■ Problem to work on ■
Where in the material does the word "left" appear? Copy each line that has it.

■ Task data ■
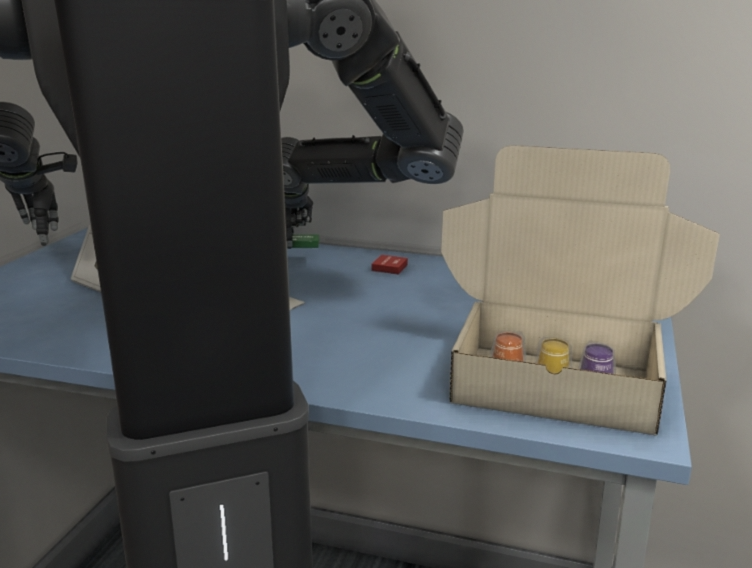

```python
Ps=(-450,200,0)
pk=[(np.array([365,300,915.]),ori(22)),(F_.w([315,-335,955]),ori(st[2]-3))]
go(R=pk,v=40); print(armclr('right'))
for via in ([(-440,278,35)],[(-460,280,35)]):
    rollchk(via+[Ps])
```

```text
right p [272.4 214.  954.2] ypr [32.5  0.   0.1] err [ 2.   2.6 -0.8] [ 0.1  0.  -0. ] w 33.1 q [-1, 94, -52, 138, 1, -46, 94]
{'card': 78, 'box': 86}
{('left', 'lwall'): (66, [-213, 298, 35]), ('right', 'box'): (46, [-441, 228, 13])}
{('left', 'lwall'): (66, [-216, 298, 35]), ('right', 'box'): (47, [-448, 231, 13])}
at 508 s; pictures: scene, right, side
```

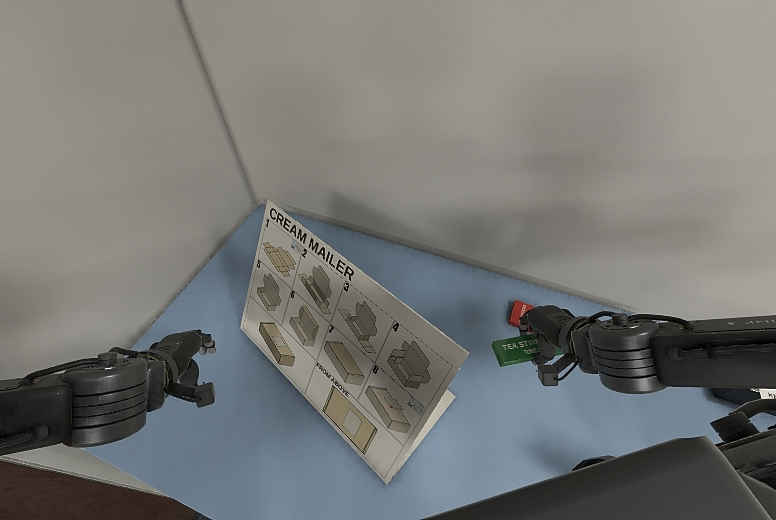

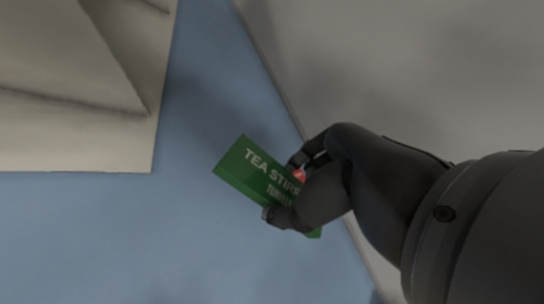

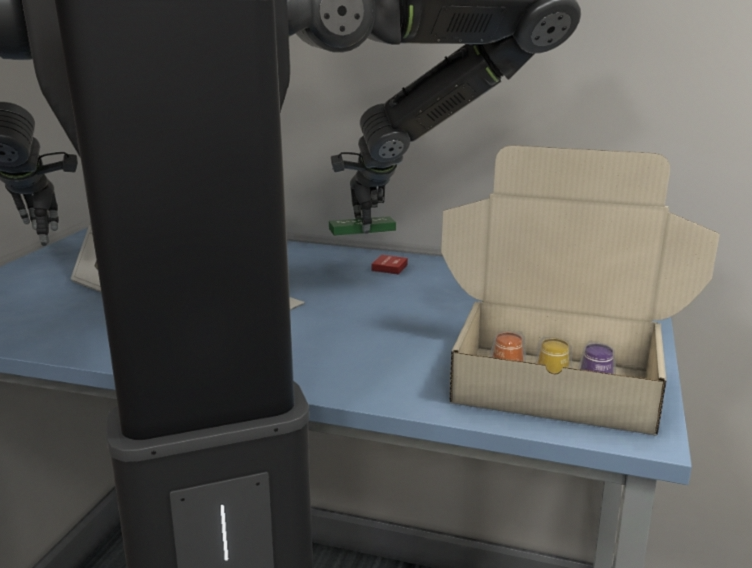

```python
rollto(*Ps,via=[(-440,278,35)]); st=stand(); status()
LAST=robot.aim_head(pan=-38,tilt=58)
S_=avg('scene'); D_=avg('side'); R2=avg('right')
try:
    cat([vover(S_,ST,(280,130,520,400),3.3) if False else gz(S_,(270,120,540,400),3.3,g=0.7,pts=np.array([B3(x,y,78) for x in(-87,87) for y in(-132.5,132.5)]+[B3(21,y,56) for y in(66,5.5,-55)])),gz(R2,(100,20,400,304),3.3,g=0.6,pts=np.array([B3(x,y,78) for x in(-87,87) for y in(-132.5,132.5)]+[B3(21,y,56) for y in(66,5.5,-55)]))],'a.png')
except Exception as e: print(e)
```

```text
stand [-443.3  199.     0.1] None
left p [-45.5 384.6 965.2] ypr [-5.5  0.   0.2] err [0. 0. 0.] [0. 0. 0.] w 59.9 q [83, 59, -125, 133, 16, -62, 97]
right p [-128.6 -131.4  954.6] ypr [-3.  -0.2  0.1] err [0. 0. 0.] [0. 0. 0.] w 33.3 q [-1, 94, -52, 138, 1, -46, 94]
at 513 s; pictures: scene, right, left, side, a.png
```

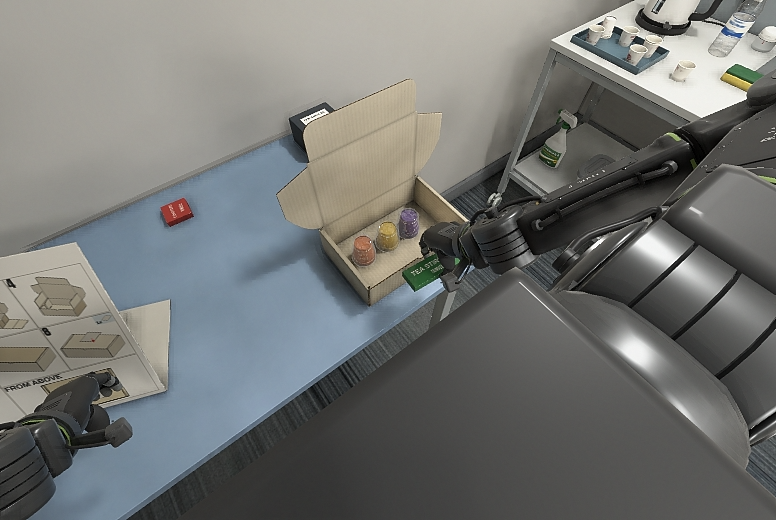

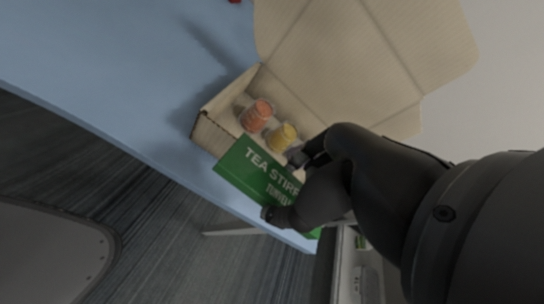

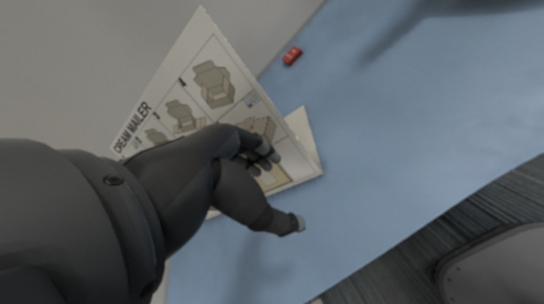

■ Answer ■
{('left', 'lwall'): (66, [-213, 298, 35]), ('right', 'box'): (46, [-441, 228, 13])}
{('left', 'lwall'): (66, [-216, 298, 35]), ('right', 'box'): (47, [-448, 231, 13])}
left p [-45.5 384.6 965.2] ypr [-5.5  0.   0.2] err [0. 0. 0.] [0. 0. 0.] w 59.9 q [83, 59, -125, 133, 16, -62, 97]
at 513 s; pictures: scene, right, left, side, a.png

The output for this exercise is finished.